New US Embassy in Croatia

Ivo Skoric vze3c9dm at verizon.net
Fri Jun 27 23:31:56 CEST 2003


For years the US embassy in Croatia, and, before that, during the 
times of former Yugoslavia, the US consulate in Zagreb, was 
located in downtown Zagreb, easily accessible to people, with a 
friendly face of a welcoming country, as US was known to the 
world at that time.

With changing prerogatives - where the US doesn't care any more 
about it being seen as open, welcoming, and free country, but is 
rather obssessed with the security of its personnel - the US 
embassies are moving out of downtown areas, out of historic 
buildings, and into remote suburbia, in fortresses, preferrably 
surrounded with large open spaces.

Following that newest trend, the US embassy in Croatia re-located 
from downtown Zagreb to Buzin, close to the Zagreb International 
Airport Pleso. I suppose there are two possible interpretations for 
that move: either the State Department wants its personnel to be 
close to airports for quick evacuation, if such becomes necessary, 
or they want the embassy to serve as the command and control 
center in case they need to take over the country pre-emptively.

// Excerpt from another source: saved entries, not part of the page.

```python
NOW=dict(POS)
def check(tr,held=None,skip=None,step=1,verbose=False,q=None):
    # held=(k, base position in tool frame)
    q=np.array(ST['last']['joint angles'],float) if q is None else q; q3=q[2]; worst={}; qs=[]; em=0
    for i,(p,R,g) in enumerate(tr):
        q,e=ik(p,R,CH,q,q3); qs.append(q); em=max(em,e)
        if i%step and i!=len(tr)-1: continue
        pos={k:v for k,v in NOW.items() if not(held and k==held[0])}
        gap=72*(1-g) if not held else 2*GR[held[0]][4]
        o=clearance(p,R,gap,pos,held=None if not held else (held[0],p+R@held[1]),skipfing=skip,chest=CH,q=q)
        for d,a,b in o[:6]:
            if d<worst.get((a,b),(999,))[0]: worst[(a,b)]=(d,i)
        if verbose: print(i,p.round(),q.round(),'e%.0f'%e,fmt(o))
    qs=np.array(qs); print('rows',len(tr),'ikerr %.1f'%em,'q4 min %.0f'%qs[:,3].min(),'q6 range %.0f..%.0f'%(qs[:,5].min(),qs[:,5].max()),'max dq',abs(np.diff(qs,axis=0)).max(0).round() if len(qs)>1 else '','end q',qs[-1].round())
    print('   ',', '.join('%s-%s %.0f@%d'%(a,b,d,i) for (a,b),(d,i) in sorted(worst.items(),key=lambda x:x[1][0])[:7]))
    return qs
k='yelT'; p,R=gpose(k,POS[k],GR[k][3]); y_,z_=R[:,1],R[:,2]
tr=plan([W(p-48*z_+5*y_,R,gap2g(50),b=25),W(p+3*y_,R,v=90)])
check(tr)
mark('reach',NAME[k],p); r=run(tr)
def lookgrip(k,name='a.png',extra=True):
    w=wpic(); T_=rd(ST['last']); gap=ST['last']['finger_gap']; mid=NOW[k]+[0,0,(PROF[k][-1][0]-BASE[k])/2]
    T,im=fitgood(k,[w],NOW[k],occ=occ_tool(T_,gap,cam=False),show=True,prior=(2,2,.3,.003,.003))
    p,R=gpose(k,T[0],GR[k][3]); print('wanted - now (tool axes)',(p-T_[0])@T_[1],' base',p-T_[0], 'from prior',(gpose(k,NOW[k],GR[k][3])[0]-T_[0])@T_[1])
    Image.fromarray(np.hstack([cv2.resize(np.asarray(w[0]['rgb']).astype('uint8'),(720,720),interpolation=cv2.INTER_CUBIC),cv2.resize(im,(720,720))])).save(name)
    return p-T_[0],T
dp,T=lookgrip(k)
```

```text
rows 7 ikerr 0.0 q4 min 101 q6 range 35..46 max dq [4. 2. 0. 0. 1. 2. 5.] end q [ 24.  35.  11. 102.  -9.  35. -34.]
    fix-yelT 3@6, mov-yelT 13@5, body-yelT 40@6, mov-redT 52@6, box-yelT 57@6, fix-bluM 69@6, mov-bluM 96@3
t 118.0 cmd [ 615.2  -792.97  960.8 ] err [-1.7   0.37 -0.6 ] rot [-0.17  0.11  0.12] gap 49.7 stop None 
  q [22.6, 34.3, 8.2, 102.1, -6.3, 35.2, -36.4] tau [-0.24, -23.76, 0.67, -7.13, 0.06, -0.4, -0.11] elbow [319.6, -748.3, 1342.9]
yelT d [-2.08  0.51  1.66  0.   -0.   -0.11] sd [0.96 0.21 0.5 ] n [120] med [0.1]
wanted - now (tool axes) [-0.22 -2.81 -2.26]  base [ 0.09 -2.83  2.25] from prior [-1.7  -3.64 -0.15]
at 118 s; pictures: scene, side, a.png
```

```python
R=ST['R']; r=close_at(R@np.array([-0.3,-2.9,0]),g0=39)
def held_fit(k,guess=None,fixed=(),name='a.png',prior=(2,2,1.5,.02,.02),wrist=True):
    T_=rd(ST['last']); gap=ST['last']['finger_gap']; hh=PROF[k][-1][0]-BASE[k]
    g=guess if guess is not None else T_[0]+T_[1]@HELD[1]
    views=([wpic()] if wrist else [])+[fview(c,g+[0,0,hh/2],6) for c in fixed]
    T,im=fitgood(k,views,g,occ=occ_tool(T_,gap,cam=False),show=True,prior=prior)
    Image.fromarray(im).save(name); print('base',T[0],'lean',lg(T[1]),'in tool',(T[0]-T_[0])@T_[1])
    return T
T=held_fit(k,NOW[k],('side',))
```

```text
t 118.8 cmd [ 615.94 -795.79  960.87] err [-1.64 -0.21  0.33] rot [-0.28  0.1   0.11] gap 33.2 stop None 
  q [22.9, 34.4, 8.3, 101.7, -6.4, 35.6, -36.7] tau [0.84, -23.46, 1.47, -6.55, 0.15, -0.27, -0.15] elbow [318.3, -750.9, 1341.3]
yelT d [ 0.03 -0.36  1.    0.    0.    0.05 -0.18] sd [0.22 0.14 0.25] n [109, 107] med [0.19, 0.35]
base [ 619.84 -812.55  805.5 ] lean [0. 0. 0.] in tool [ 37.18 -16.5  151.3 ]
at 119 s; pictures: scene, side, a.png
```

Particularly devious is that "for security reasons" (which are now 
used by the Administration to justify all kinds of nonsense at home 
and abroad) there will be no public parking available at the 
Embassy, as the US Embassy Press Release stated. In other 
words the SUV nation does not allow Croats to use their cars to 
come to the Embassy. Applicants are directed to take public 
transportation or a cab instead.

Cabs are expensive for most of impoverished Croatian citizens, but 
then, the US doesn't want those to visit, anyway; and bus #268 
Zagreb - Velika Gorica is notorious for being late, over-crowded, 
intermittent in its scheduling - and, un-air-conditioned. The 180 
minutes bus round-trip in sweltering Zagreb's summer is perhaps 
meant to be an aditional deterrence from visiting an unfriendly visa 
officer at the embassy (who may just say that you need something 
else - so back to the city, and come another day, during working 
hours, of course).

The real pains are going to be for Croatian citizens who do not live 
in Zagreb, of course. Unless, they fly in by an airplane and stay at 
a hotel close to the airport until their business at the US embassy 
is over. The entire move, in my opinion, is designed to make it less 
attractive for Croats to visit the US as tourists, now that the 
suckers adopted democracy and free market, and are not 
interesting to be adopted as political exiles any more.